Self-organization during growth of ZrN/SiNx multilayers by epitaxial lateral overgrowth

ZrN/SiNx nanoscale multilayers were deposited on ZrN seed layers grown on top of MgO(001) substrates by dc magnetron sputtering with a constant ZrN thickness of 40 Å and with an intended SiNx thickness of 2, 4, 6, 8, and 15 Å at a substrate temperature of 800 °C and 6 Å at 500 °C. The films were investigated by X-ray diffraction, high-resolution scanning transmission electron microscopy, and energy dispersive X-ray spectroscopy. The investigations show that the SiNx is amorphous and that the ZrN layers are crystalline. Growth of epitaxial cubic SiNx—known to take place on TiN(001)—on ZrN(001) is excluded to the monolayer resolution of this study.

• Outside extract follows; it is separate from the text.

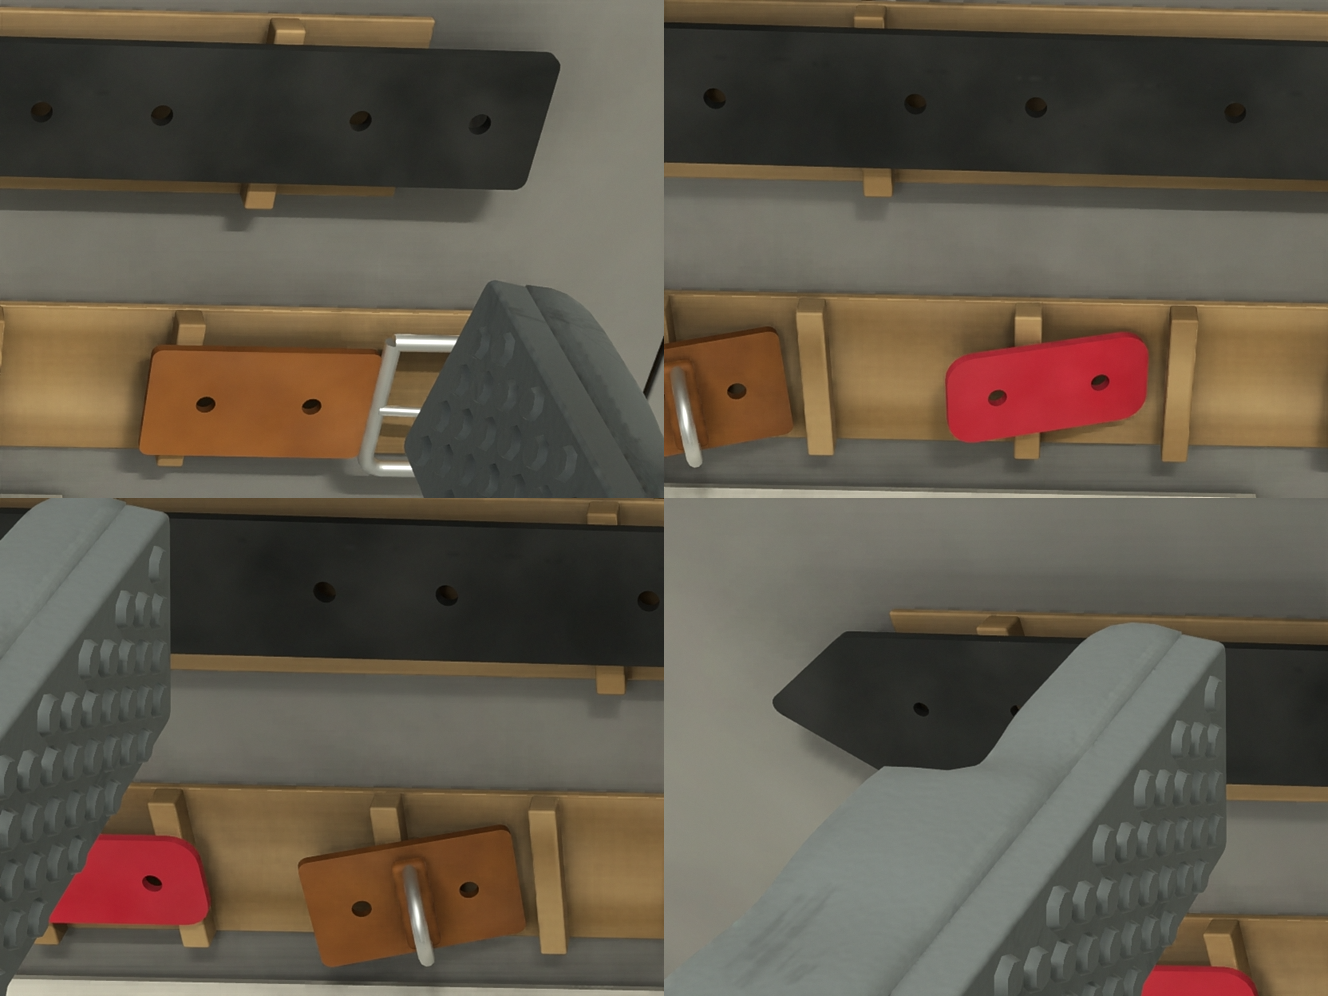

During the course of SiNx deposition, the material segregates to form surface precipitates in discontinuous layers for SiNx thicknesses ≤6 Å that coalesce into continuous layers for 8 and 15 Å thickness at 800 °C, and for 6 Å at 500 °C. The SiNx precipitates are aligned vertically. The ZrN layers in turn grow by epitaxial lateral overgrowth on the discontinuous SiNx in samples deposited at 800 °C with up to 6 Å thick SiNx layers. Effectively a self-organized nanostructure can be grown consisting of strings of 1–3 nm large SiNx precipitates along apparent column boundaries in the epitaxial ZrN.